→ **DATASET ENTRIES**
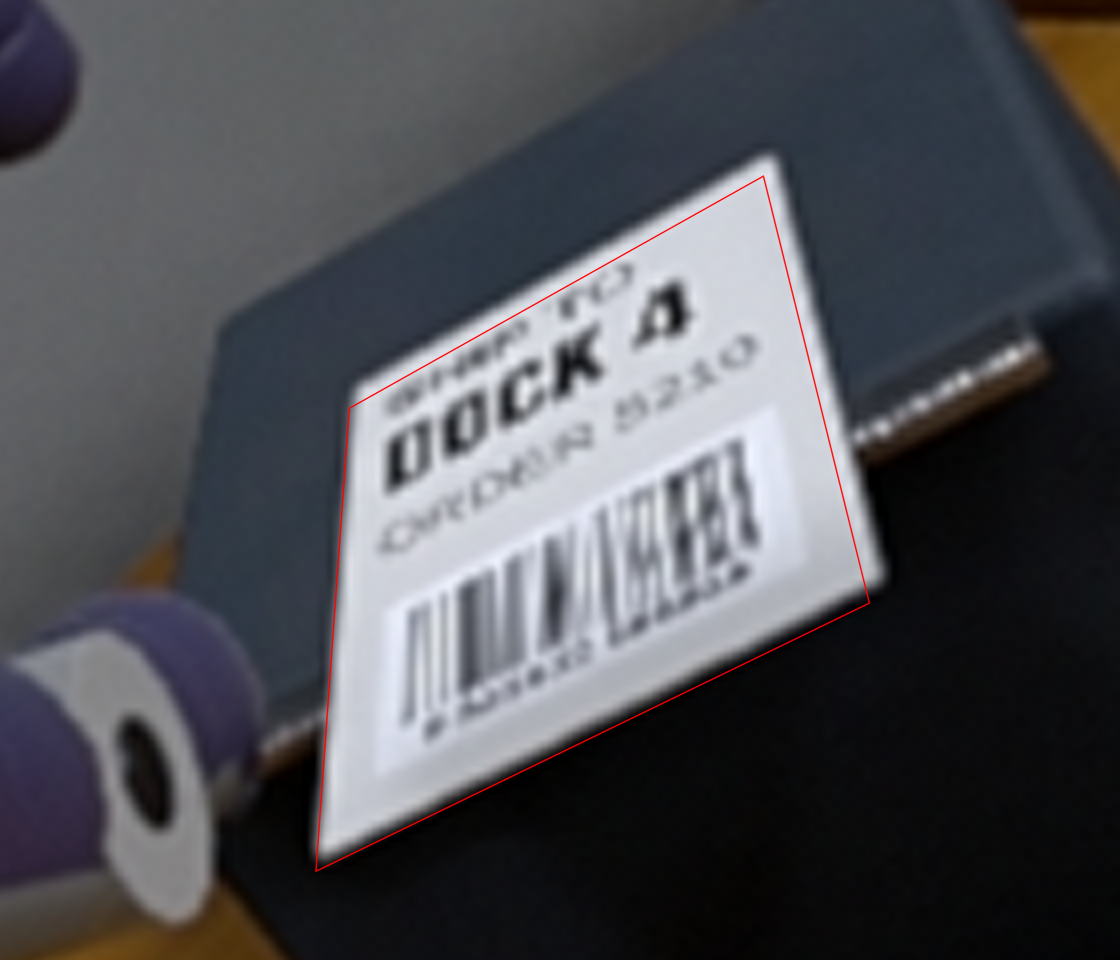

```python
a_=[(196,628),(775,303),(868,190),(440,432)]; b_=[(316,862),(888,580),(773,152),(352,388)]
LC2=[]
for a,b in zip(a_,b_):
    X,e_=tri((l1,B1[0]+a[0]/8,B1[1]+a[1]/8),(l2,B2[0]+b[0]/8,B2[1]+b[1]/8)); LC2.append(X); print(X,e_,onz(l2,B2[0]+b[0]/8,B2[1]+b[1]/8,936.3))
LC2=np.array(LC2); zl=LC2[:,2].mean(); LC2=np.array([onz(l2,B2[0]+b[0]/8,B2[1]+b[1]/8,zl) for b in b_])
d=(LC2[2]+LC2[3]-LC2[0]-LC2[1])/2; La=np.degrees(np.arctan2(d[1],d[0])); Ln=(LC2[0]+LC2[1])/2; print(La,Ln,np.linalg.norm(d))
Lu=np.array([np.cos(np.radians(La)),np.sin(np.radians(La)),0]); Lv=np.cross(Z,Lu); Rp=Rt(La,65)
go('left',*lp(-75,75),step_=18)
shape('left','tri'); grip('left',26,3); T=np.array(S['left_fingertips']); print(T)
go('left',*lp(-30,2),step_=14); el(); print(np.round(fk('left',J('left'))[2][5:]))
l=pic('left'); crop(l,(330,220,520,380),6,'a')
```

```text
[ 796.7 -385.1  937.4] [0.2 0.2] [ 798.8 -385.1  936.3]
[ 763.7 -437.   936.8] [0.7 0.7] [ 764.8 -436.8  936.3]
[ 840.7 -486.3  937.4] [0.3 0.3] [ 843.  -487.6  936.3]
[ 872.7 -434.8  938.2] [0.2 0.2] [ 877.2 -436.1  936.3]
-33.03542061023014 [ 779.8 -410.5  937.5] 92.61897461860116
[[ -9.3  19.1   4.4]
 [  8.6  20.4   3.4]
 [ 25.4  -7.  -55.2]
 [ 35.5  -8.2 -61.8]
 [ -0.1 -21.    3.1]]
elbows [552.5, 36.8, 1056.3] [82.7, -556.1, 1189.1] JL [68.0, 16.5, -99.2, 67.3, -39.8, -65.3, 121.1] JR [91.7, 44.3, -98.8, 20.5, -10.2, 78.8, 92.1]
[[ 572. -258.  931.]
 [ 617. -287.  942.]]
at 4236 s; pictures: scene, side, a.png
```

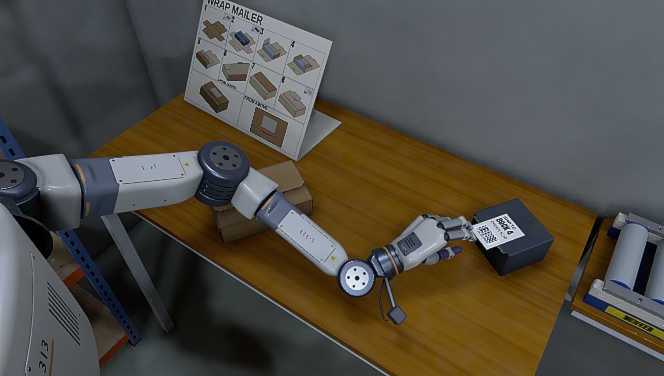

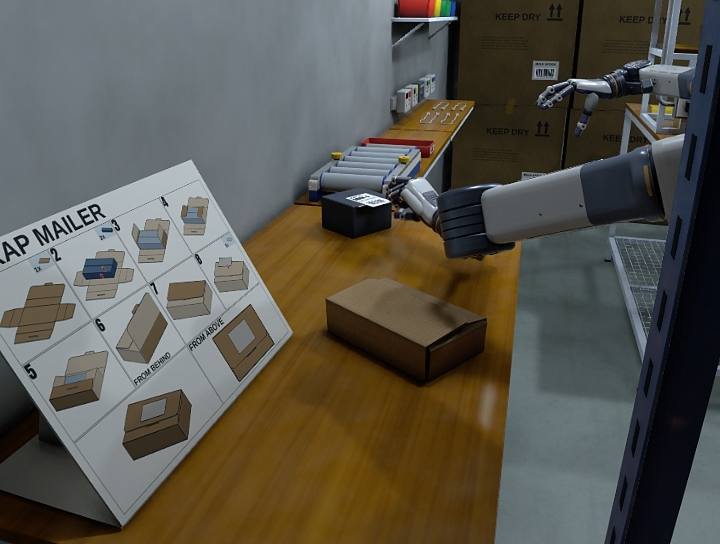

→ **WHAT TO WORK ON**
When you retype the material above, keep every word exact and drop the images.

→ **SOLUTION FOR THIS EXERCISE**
```python
a_=[(196,628),(775,303),(868,190),(440,432)]; b_=[(316,862),(888,580),(773,152),(352,388)]
LC2=[]
for a,b in zip(a_,b_):
    X,e_=tri((l1,B1[0]+a[0]/8,B1[1]+a[1]/8),(l2,B2[0]+b[0]/8,B2[1]+b[1]/8)); LC2.append(X); print(X,e_,onz(l2,B2[0]+b[0]/8,B2[1]+b[1]/8,936.3))
LC2=np.array(LC2); zl=LC2[:,2].mean(); LC2=np.array([onz(l2,B2[0]+b[0]/8,B2[1]+b[1]/8,zl) for b in b_])
d=(LC2[2]+LC2[3]-LC2[0]-LC2[1])/2; La=np.degrees(np.arctan2(d[1],d[0])); Ln=(LC2[0]+LC2[1])/2; print(La,Ln,np.linalg.norm(d))
Lu=np.array([np.cos(np.radians(La)),np.sin(np.radians(La)),0]); Lv=np.cross(Z,Lu); Rp=Rt(La,65)
go('left',*lp(-75,75),step_=18)
shape('left','tri'); grip('left',26,3); T=np.array(S['left_fingertips']); print(T)
go('left',*lp(-30,2),step_=14); el(); print(np.round(fk('left',J('left'))[2][5:]))
l=pic('left'); crop(l,(330,220,520,380),6,'a')
```

```text
[ 796.7 -385.1  937.4] [0.2 0.2] [ 798.8 -385.1  936.3]
[ 763.7 -437.   936.8] [0.7 0.7] [ 764.8 -436.8  936.3]
[ 840.7 -486.3  937.4] [0.3 0.3] [ 843.  -487.6  936.3]
[ 872.7 -434.8  938.2] [0.2 0.2] [ 877.2 -436.1  936.3]
-33.03542061023014 [ 779.8 -410.5  937.5] 92.61897461860116
[[ -9.3  19.1   4.4]
 [  8.6  20.4   3.4]
 [ 25.4  -7.  -55.2]
 [ 35.5  -8.2 -61.8]
 [ -0.1 -21.    3.1]]
elbows [552.5, 36.8, 1056.3] [82.7, -556.1, 1189.1] JL [68.0, 16.5, -99.2, 67.3, -39.8, -65.3, 121.1] JR [91.7, 44.3, -98.8, 20.5, -10.2, 78.8, 92.1]
[[ 572. -258.  931.]
 [ 617. -287.  942.]]
at 4236 s; pictures: scene, side, a.png
```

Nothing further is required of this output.